Abstract:
UNASSIGNED: Junctional epidermolysis bullosa (JEB) is a rare, incurable, devastating, and mostly fatal congenital genetic disorder characterized by painful blistering of the skin and mucous membranes in response to minor trauma or pressure. JEB is classified roughly into 2 subtypes: JEB-Herlitz is caused by mutations on genes encoding laminin-332. The authors present a patient consulted with a suspicion of primary immunodeficiency due to skin sores that started at the age of 1 month and a history of 3 siblings who died with similar sores, who was diagnosed with JEB-Herlitz after detecting a homozygous LAMC2 gene mutation in WES analysis.
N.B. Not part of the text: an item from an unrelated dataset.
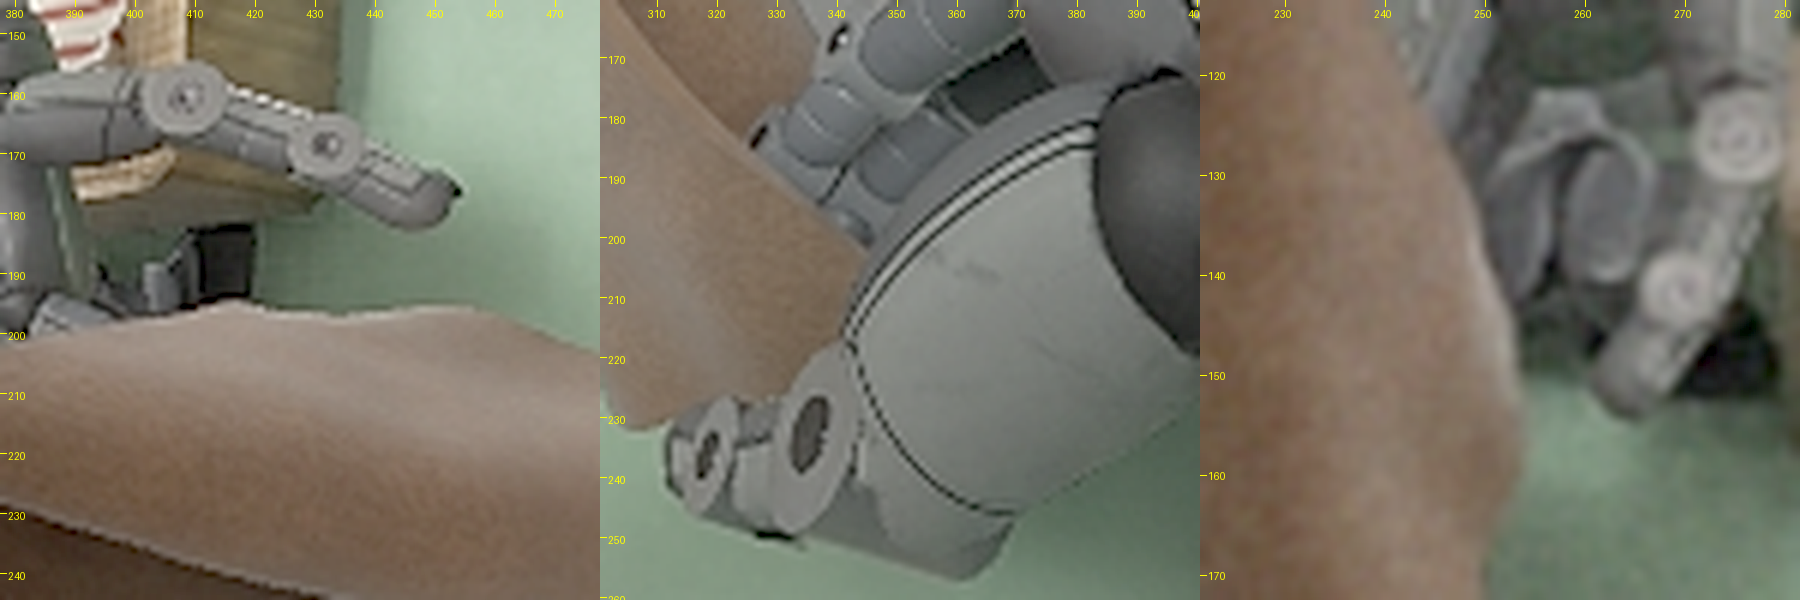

Microscopic evaluation of hematoxylin and eosin-stained sections showed vesicle formation with subepidermal separation, which is accompanied by striking neutrophil and eosinophil leukocyte infiltration both in the vesicle and papillary dermis (eosinophil-rich inflammatory infiltrate). Such a histopathological finding has been rarely reported in this condition.
摘要:
■连接性大疱性表皮松解症(JEB)是一种罕见的,无法治愈,毁灭性的,主要是致命的先天性遗传疾病,其特征是由于轻微的创伤或压力而引起的皮肤和粘膜疼痛性起泡。JEB大致分为2种亚型:JEB-Herlitz是由编码层粘连蛋白332的基因突变引起的。作者提出了一名患者,怀疑由于皮肤溃疡而引起的原发性免疫缺陷,该患者始于1个月大,并且有3名兄弟姐妹死于类似溃疡的病史。在WES分析中检测到纯合LAMC2基因突变后被诊断为JEB-Herlitz。苏木精和曙红染色切片的显微镜评估显示囊泡形成与表皮下分离,在囊泡和乳头状真皮中伴有醒目的中性粒细胞和嗜酸性粒细胞白细胞浸润(富含嗜酸性粒细胞的炎性浸润)。在这种情况下很少报道这种组织病理学发现。